Given that waste rock generally exhibits superior mechanical strength compared to tailings, it is expected to sustain steeper and higher slopes under similar conditions. Therefore, four slope angles (20°, 30°, 35° and 40°) were selected for the waste rock slope analysis. For each angle, various slope heights were considered, resulting in 16 unique slope geometry combinations (Table 8). These simulations aimed to identify the critical angle-height combinations beyond which slope failure is initiated.
For tailings, which exhibit lower shear strength and cohesion, more conservative slope geometries were adopted. Slope angles of 15°, 20°, 25° and 30° were selected, combined with slope heights of 5 m, 10 m, 15 m and 20 m. This also resulted in 16 simulation scenarios, as summarized in Table 9. The objective was to evaluate the critical slope angles and corresponding heights for tailings under the current site-specific material and geometric conditions.

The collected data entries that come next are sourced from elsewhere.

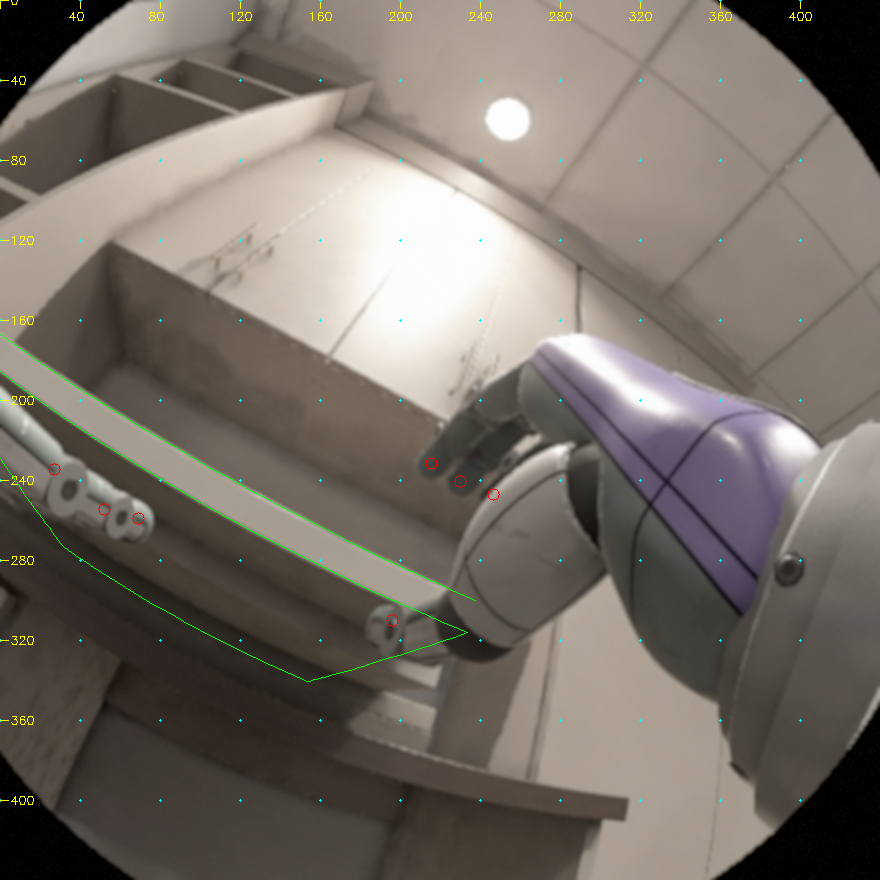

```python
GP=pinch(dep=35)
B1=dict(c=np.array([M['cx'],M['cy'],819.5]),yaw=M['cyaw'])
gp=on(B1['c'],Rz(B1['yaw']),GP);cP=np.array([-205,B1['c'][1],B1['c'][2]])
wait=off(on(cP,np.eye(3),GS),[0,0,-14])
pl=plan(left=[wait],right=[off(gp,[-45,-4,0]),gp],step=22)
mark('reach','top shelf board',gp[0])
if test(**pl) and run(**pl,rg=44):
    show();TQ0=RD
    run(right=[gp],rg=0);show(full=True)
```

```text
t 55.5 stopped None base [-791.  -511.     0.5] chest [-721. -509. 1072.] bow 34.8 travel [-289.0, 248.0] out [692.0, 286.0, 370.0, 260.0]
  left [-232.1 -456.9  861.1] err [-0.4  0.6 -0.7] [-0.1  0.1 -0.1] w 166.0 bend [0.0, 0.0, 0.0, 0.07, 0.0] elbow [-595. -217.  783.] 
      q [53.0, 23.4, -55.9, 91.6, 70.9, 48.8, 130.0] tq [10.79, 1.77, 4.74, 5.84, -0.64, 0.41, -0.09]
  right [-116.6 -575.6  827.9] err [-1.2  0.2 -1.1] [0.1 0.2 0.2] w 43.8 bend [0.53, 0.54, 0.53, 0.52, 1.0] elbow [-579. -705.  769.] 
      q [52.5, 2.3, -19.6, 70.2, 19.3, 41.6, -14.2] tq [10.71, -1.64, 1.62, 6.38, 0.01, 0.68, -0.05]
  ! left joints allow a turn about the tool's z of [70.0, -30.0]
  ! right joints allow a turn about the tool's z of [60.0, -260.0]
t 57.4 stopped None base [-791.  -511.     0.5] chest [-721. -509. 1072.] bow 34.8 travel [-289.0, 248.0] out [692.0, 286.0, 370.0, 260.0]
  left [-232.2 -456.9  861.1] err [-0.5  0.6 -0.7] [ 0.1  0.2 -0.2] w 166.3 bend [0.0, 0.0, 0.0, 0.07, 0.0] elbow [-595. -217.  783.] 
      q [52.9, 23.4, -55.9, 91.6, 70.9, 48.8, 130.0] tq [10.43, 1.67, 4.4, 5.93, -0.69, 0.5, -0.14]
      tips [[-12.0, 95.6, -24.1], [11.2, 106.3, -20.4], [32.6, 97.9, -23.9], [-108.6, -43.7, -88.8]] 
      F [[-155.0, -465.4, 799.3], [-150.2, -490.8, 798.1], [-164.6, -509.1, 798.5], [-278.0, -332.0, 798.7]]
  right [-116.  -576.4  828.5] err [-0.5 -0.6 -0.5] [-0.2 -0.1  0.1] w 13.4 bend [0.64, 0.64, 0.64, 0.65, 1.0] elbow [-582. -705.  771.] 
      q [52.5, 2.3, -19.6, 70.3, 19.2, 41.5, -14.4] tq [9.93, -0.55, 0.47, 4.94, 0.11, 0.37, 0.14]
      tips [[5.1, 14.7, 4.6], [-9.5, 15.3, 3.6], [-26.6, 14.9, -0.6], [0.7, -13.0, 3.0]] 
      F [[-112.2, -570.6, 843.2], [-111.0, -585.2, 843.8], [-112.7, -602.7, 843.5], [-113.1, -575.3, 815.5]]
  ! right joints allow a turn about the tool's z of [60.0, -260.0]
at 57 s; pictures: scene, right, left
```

5.2. Analysis of Simulation Results for Safe Slope Angles of Waste Rock and Tailings Slopes

Figure 12 presents the simulation results of slope failure for waste rock slopes under varying slope heights and angles. When the slope angle was 20°, no failure signs were observed for any tested slope height (Figure 12a). At a slope angle of 30°, slopes with heights of 20 m and 40 m remained stable without visible deformation. However, at a height of 60 m, noticeable displacement was detected near the slope toe and mid-slope surface, with a maximum displacement of ~0.15 m. Although deformation occurred, its magnitude was relatively small and unlikely to compromise operational safety. When the slope height increased to 80 m, a more extensive sliding zone developed, with a maximum displacement of ~0.6 m (Figure 12b).
For slopes at v, stability was maintained for heights below 60 m. At 60 m, a large-scale shear zone formed within the slope body, with a maximum displacement of 0.45 m. As the slope height further increased to 80 m, the entire slope exhibited significant instability characteristics, with a maximum displacement of up to 0.8 m (Figure 12c).

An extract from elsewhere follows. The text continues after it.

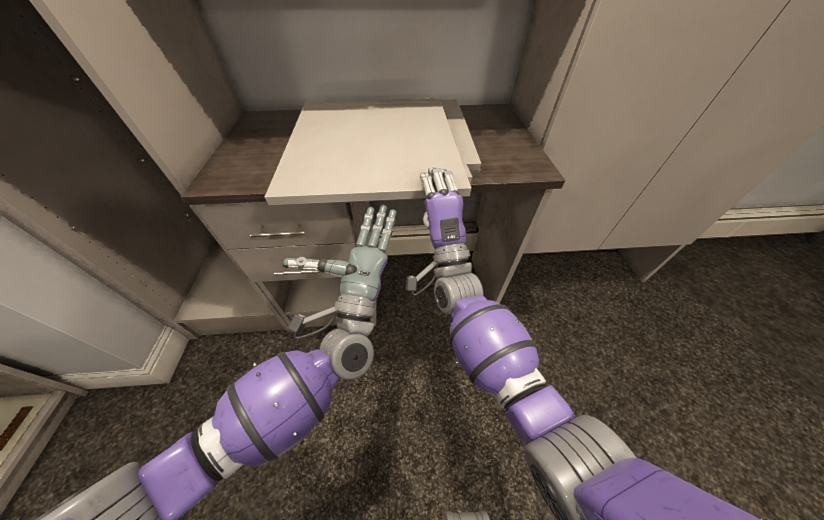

When the slope angle was increased to 40°, global slope failure occurred when the slope height exceeded 60 m. In addition to widespread deformation, localized particle detachment from the slope mass was observed, indicating structural breakdown and loss of overall slope integrity (Figure 12d).
Based on the above analysis, the simulated waste rock slope at a 30° angle can support a maximum height of up to 60 m. When the slope angle increases to 35°, the maximum sustainable height decreases to less than 60 m. However, considering that after stripping at a 35° slope angle, the waste rock height on the northern flank slope does not exceed 60 m, this angle is deemed acceptable. Conversely, at a 40° slope angle, significant slope displacement occurs, making this option unsuitable. Therefore, by integrating the estimated stripping volume and actual post-stripping slope height, a 35° slope angle is recommended for stabilizing the unstable waste rock slopes.

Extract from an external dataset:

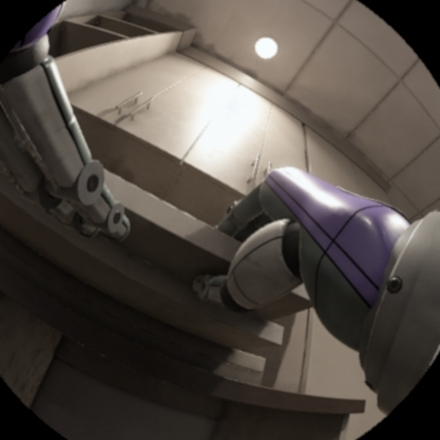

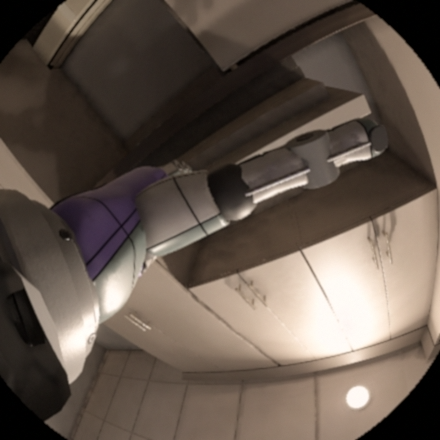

Figure 13 shows the displacement simulation results of tailings slopes under different slope angles and heights. At a 15° slope angle, slopes taller than 10 m generally experience varying degrees of displacement, with maximum displacements below 0.5 m (Figure 13a). Similar behavior is observed at a 20° slope angle, where slopes exceeding 10 m also exhibit displacement, but maximum displacement remains under 0.5 m (Figure 13b). At 25°, with a slope height of 20 m, displacement zones within the slope become more extensive and maximum displacement increases to 0.6 m (Figure 13c). At 30°, displacement patterns resemble those at 25°, showing large internal movements for slopes of 20 m height (Figure 13d).
Based on the above simulation analysis of tailings slope stability, it is evident that varying degrees of slope displacement occur once the slope height reaches 15 m. Comparing the simulation results for the four slope angle scenarios, when the slope height reaches 20 m, the displacement range of tailings slopes with angles of 15° and 20° is relatively smaller. Considering both tailings extraction efficiency and slope safety, a 20° slope angle is recommended as the retained tailings berm angle for the southern flank slope of Section 2.

5.3. Analysis of Tailings Mining Slope Management Based on the Safe Angles of Waste Rock and Tailings Slopes

(1) 
Slope management simulation for each section
For Section 1, only a small amount of waste rock slope exists on the north wing. After the complete extraction of Tailings Deposit No. 1, no instability was observed on the southern flank. Therefore, no urgent slope treatment is required for Section 1.
For Section 2, slope failure occurs on the north-wing waste rock slope when the tailings mining depth reaches 25 m. As mining continues to a depth of 35 m, large-scale sliding occurs on the southern flank. Consequently, for Section 2, it is necessary to retain a certain amount of tailings as a buttress on the southern flank slope, while the north-wing waste rock slope should be cut back to a 35° slope angle. Three different schemes are proposed for the retained tailings slope on the southern wing for comparison:
Scheme 1: Tailings are mined down to a depth of 20 m, and further mining continues below at a 20° tailings slope angle (Figure 14a).
Scheme 2: Tailings are mined down to a depth of 15 m, and further mining continues below at a 20° tailings slope angle (Figure 14b).
Scheme 3: Tailings are mined down to a depth of 15 m, then mining continues downward for an additional 10 m at a 20° slope angle, followed by the retention of a 10 m wide bench. Mining then continues downward again, repeating this process until the tailings slope reaches the bottom of Tailings Deposit No. 1 (Figure 14c).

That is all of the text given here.